LA CASA DE TRES BOTONES
Gianni Rodari
Érase una vez un carpintero llamado Tres Botones. Quizás se llamaba Juan o Napoleón, pero desde hacía tanto tiempo que todo el mundo le llamaba Tres Botones, que ya nadie se acordaba de su verdadero nombre, ni tan siquiera él mismo.
Vivía en un pueblo tan pobre que la gente no tenía dinero para dedicarlo a hacerse muebles nuevos. En todo un año, más o menos, le encargaban tan sólo una mesa y cuatro sillas. En todo el último año sólo le habían encargado un taburete.
– ¿No queréis un armario? -preguntaba.
– Vete a saber lo que nos costaría ¿cómo te vamos a pagar? -le respondían.
– ¿No querríais acaso una cajonera? -volvía a preguntar.
– ¡Debe de costar un ojo de la cara!
– ¿Queréis un perchero?
– ¿Y qué colgaremos? –le contestaban- La poca ropa que tenemos, la llevamos puesta.
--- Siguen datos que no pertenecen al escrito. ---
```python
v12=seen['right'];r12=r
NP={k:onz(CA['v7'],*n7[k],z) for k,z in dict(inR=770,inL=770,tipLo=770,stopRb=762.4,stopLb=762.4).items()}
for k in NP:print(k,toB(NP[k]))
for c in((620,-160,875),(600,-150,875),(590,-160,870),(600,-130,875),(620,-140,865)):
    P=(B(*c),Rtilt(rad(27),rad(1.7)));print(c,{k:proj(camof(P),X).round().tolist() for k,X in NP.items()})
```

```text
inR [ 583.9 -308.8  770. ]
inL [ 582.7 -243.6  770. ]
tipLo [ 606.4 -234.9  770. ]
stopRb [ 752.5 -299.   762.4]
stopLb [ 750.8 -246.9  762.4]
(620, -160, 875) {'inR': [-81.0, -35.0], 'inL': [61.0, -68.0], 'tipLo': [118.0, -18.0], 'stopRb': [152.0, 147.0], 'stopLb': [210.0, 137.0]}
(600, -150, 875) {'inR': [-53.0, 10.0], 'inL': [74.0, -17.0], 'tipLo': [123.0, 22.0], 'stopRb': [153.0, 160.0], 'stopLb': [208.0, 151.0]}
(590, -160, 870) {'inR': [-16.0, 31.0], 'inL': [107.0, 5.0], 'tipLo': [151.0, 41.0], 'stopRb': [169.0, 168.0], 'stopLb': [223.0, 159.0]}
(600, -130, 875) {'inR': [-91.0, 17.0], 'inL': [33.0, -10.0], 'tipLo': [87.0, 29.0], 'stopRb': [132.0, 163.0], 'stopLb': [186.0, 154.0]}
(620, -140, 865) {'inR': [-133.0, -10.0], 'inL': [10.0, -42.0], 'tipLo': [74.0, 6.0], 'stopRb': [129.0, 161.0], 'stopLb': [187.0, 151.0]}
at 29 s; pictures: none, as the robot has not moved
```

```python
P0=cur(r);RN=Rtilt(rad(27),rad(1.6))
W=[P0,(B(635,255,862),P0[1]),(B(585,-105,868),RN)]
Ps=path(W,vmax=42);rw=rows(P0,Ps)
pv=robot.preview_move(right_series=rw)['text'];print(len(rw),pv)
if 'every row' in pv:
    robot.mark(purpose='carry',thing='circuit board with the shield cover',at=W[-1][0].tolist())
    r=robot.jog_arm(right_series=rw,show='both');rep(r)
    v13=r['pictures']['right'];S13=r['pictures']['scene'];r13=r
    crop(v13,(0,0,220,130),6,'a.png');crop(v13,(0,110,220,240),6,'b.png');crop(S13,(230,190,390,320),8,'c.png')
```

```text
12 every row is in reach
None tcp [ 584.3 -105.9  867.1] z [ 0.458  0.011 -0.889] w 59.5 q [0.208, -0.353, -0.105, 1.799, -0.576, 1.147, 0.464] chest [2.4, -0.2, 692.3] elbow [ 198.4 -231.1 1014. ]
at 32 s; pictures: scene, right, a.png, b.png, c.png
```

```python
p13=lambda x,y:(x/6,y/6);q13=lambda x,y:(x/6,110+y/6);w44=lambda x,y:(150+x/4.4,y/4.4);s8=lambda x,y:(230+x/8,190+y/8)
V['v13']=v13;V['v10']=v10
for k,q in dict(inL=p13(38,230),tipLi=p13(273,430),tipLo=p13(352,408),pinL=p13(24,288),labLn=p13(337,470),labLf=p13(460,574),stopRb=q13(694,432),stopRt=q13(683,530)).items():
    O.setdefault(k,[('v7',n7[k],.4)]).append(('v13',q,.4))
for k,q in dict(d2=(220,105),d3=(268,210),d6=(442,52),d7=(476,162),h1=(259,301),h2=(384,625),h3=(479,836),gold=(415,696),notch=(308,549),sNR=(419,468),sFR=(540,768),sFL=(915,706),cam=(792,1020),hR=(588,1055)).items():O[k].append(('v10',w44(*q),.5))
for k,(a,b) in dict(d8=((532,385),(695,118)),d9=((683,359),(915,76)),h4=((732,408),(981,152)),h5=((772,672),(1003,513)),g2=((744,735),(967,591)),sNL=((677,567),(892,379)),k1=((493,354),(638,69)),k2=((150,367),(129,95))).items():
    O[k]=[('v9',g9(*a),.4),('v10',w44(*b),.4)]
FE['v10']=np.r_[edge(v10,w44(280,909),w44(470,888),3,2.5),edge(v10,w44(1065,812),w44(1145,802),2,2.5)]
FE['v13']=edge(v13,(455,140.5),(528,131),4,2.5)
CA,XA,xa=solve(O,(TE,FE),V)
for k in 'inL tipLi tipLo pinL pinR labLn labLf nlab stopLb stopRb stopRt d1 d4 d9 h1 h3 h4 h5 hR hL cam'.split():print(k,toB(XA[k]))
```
Tres Botones pensó: «Me conviene marcharme de aquí. Pero si voy a otro pueblo, tendré que comprarme una casa, o alquilar una. Me parece que lo que más me conviene es fabricar una casita de madera y ponerle ruedas: así podré llevarla por todas partes y cuando me haga rico me casaré, y cuando me haya casado se la daré a mis hijos para que jueguen». Dicho y hecho, se puso en seguida a trabajar.
Como era un buen carpintero, no le asustaba el trabajo ni temía darse con el martillo en los dedos. Tres Botones era pequeño y delgado así que con una casa pequeñita tenía suficiente. De hecho la hizo tan pequeñita que sólo cabía él, su martillo y el cepillo, pero ya la sierra tuvo que colgarla de un clavo en el exterior. Sobre la puerta escribió su nombre: «Tres Botones». Le puso cuatro ruedas a la casa y una barra para poder tirar de ella. «Mirad -decía la gente- Tres Botones se ha hecho una casa con mango». Y se reían de él. Pero Tres Botones hacía ver que no se enteraba. Y el día que se marchó con su casa a cuestas, le decían:
– ¿Qué? ¿Y la gasolina dónde la pones? ¿Te la bebes?
Por toda respuesta Tres Botones se quitó el sombrero haciéndoles un saludo de despedida. La casa era ligera, fácil de tirar de ella. Cuando había un descenso, Tres Botones se metía dentro y se dejaba llevar por la pendiente. Anda que te andarás, llegó la noche y Tres Botones se paró en un prado. «Dormiré aquí, que por hoy ya he hecho suficiente camino». No había pasado una hora, que le despertó la lluvia repicando sobre el tejado. Había estallado una tormenta y los rayos caían por doquier.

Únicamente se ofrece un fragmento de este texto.